Quel est l’impact d’une telle série en termes de carrière ?
C’est difficile de le mesurer, ce que je vois c’est qu’on me parle quotidiennement du Village français et même à l’étranger ! La série est extrêmement populaire, les gens sont très attachés à ces personnages. Je crois que cela parle aussi énormément de l’ADN des Français qui y retrouvent des histoires familiales. Pour les uns ou les autres, c’est un label, on est très identifiés à travers cette série-là et cela a contribué à ce que nos carrières s’épanouissent mais en même temps on a tous plus ou moins entre 30 et 40 ans et c’est aussi à cette période que les choses se font. Mais cela a certainement été un facteur important.
Comment tourne-t-on une page comme celle-ci ?
Je m’en suis sortie par une pirouette puisque j’avais proposé à la production depuis plusieurs années de faire un documentaire sur le tournage de la série et que j’ai fini par obtenir que France 3 le produise avec Tetra et Terego. J’ai donc réalisé, avec Emmanuel Breton, un documentaire de 52 minutes sur la série qui sera diffusé après le dernier épisode.
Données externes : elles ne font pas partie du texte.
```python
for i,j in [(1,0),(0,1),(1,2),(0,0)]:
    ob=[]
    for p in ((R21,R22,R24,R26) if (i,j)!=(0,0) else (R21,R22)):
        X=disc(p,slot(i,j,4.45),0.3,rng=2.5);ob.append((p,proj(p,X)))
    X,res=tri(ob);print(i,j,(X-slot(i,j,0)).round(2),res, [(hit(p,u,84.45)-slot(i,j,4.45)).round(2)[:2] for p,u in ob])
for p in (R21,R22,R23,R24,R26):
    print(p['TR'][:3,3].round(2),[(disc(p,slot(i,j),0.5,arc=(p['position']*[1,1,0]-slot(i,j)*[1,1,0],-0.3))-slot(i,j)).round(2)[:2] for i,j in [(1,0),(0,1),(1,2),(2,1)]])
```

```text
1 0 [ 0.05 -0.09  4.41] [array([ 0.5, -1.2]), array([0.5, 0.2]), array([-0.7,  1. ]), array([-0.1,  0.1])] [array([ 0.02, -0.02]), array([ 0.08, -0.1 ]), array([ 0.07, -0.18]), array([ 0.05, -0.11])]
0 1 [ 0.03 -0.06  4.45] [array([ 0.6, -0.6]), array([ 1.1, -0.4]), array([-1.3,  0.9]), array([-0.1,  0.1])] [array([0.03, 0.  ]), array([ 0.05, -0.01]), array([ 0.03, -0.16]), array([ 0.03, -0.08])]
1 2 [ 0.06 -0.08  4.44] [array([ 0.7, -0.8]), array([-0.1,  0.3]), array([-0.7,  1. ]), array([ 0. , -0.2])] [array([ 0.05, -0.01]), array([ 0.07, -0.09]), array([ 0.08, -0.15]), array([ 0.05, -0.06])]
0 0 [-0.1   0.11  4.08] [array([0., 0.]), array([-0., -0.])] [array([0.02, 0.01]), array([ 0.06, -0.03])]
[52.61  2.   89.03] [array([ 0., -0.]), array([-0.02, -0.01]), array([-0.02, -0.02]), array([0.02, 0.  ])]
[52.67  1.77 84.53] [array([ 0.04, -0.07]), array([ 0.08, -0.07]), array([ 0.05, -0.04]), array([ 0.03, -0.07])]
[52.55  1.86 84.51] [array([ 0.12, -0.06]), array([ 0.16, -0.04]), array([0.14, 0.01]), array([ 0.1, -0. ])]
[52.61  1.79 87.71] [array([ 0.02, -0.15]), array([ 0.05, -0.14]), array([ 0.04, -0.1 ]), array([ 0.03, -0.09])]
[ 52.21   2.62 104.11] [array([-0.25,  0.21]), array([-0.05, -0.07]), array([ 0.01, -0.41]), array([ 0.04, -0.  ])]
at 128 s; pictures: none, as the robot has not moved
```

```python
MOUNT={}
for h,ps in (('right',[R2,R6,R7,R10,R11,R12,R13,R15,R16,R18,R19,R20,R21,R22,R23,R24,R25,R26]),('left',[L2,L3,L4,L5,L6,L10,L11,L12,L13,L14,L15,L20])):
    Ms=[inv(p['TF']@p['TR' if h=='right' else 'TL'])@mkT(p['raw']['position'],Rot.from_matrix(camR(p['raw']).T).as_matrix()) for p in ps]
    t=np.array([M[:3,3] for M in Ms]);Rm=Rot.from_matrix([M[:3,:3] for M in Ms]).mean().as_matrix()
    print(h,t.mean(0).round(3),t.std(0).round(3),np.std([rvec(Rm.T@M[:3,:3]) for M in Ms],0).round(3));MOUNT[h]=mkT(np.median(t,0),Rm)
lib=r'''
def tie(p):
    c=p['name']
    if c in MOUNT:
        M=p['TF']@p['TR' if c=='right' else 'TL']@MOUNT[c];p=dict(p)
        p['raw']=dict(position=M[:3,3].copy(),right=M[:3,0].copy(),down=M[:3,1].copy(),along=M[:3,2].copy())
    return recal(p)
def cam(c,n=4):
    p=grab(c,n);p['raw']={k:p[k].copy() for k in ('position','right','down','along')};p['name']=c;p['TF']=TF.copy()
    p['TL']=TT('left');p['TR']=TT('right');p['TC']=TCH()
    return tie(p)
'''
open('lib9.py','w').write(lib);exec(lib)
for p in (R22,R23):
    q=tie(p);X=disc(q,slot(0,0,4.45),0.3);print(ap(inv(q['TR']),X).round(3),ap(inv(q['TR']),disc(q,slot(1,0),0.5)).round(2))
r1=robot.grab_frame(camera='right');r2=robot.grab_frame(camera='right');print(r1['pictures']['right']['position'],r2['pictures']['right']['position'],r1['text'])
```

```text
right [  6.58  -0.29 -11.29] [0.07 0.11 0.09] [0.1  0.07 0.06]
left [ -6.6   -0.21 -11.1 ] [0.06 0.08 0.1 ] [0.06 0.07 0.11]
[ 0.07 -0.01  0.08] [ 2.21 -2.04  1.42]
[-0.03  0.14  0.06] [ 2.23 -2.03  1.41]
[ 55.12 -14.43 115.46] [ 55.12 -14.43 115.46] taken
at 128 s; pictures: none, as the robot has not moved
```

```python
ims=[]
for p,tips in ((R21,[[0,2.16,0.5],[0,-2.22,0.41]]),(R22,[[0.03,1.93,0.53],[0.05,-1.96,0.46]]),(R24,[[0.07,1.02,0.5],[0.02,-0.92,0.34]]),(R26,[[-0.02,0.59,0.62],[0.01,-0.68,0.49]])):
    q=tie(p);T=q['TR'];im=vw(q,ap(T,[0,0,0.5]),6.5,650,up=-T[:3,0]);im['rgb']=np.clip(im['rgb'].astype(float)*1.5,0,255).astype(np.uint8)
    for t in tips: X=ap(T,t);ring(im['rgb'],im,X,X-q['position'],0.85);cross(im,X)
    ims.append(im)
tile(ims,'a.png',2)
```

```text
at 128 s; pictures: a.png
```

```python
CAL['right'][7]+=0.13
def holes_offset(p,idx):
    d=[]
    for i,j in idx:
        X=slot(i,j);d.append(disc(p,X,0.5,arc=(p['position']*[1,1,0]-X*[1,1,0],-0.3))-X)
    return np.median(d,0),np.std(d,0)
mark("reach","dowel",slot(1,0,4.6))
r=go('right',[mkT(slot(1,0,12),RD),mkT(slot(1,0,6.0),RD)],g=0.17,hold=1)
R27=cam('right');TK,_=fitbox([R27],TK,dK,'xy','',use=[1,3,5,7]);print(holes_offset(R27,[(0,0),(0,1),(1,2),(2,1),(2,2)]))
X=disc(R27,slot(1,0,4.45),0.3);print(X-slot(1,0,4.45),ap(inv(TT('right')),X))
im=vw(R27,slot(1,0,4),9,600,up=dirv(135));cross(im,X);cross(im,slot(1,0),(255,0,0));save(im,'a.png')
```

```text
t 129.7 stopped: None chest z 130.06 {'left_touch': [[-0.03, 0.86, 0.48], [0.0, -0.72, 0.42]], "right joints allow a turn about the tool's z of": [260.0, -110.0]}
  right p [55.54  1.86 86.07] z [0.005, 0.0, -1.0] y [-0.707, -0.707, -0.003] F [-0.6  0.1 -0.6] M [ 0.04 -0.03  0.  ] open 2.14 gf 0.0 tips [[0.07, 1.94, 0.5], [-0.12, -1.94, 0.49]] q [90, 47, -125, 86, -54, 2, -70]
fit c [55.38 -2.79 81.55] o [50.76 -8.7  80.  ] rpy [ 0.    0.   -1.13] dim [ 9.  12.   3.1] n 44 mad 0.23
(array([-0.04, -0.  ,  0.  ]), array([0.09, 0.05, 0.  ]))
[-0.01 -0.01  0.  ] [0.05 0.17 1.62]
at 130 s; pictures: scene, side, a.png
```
Cela a été ma façon de dire « au revoir » à cette expérience. Je viens de tourner la deuxième saison de Baron noir pour Canal+ et un long métrage produit par Netflix avec Anna Mouglalis, Michel Fau et Niels Schneider (La Femme la plus assassinée du monde, Ndlr). Je travaille depuis plusieurs années à la Fémis pour accompagner les élèves en écriture de série et cela correspond un peu à ma formation originale plus universitaire puisque j’ai une maîtrise de philo. Je serais très heureuse de passer un jour du côté de la production. J’avais réalisé un court métrage il y a quelques années avec Céline Sallette (Femme de personne, 2010, Ndlr) et je me vois bien écrire et réaliser un long métrage ! Je navigue et je ne m’interdis rien.